My younger son decided to make a chef's knife.
He had some narrow eighteen-inch plates of O-1 (oil hardening) tool steel shipped in from New York, bought a torch, and bought some fire bricks. The plan was to construct a little forge with the fire bricks, heat the interior of the forge with a propane torch, and then insert the blade into the hot forge for heat treating. Heat treating meant getting the blade red-hot and then smacking it with a hammer. Lacking a regulation anvil, he planned to use a flat spot on our workbench vise.
The plan seemed a bit sketchy to me, but my son began executing it with characteristic confidence and efficiency.
He cut out a rough blade with tang from the steel plate. Then he constructed the forge by stacking the fire bricks into a little cube and cut a hole in the side of the forge chamber to insert the tip of the torch.
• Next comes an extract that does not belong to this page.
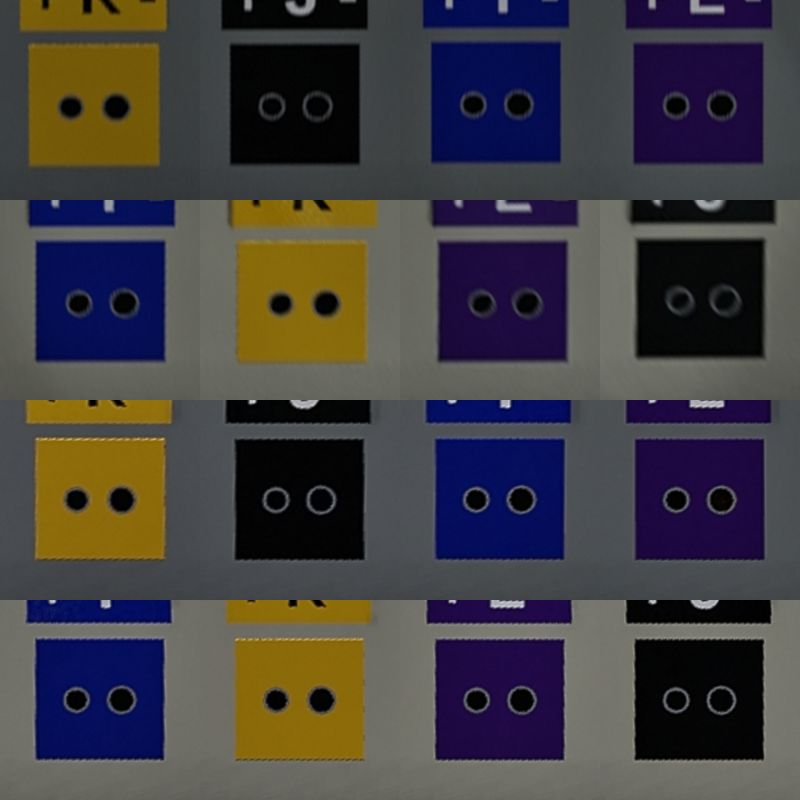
He repeatedly heated the blade to a moderate reddish glow and smacked it with a hammer until it began to cool off. The object was to draw out the blade into a gradual bevel leading down to what would be the cutting edge.
After a great deal of heating and hammering, my son had made only minor progress. The forge just wasn't sufficiently hot to make the steel malleable.
The picture above shows the knife after initial heat treating. My son filed the knife's surface to show low spots of remaining black scale (the origin of the 'black' in blacksmith).
More heat was needed. My son and I reconfigured the forge to close in the interior, leaving only a slit for insertion of the blade.
This new and improved forge did the trick. The blade got plenty hot, allowing my son to complete his hammering.
Now my son prepared to heat the blade to the perfect temperature to establish a fine crystal structure and then quench the blade in oil. The point to quenching is to freeze a fine crystal structure in place and thereby harden the steel. My son was throwing around a lot of metallurgy terms at this point: austenite, martensite, critical temperature, normalization, and so forth into incomprehensibility. He wanted to heat the blade to a temperature where the steel's internal structure would no longer attract a magnet. After some trial and error with touching my refrigerator magnet to the red-hot blade, my son was confident that he could recognize the red-orange color that marked the blade's perfect temperature. He was ready to quench.
We had improvised a quench tank by filling a stock pot full of canola oil. (Kiddies, do not try this at home.) My son plunged the red-hot blade into the oil. The odor of Chinese stir fry filled the garage. After a few minutes my son pulled the blade from the oil. The steel was coated with a lovely brown residue of burned canola oil.
Now it was time for my son to begin the long filing process to finish shaping the blade and to put a nice edge on it. However, my son looked down the line of the blade, squinting and scowling. The blade wasn't quite straight enough. It offended his standards of craftsmanship.
He decided to clamp the blade tightly between two steel plates and cook this assembly in the kitchen oven at 425 degrees for half an hour in hopes of straightening the slight bend at the middle of the blade. Unfortunately, this cooking process didn't work. He tried again, placing some nickels as shims between the blade and the steel plates, clamping everything back down, and cooking it all for another half hour. Still didn't work. Finally, he took the blade back to the garage to coax it into straightness using the vise. The result was heartbreaking.
I'm sure his next knife making attempt will have a happier outcome.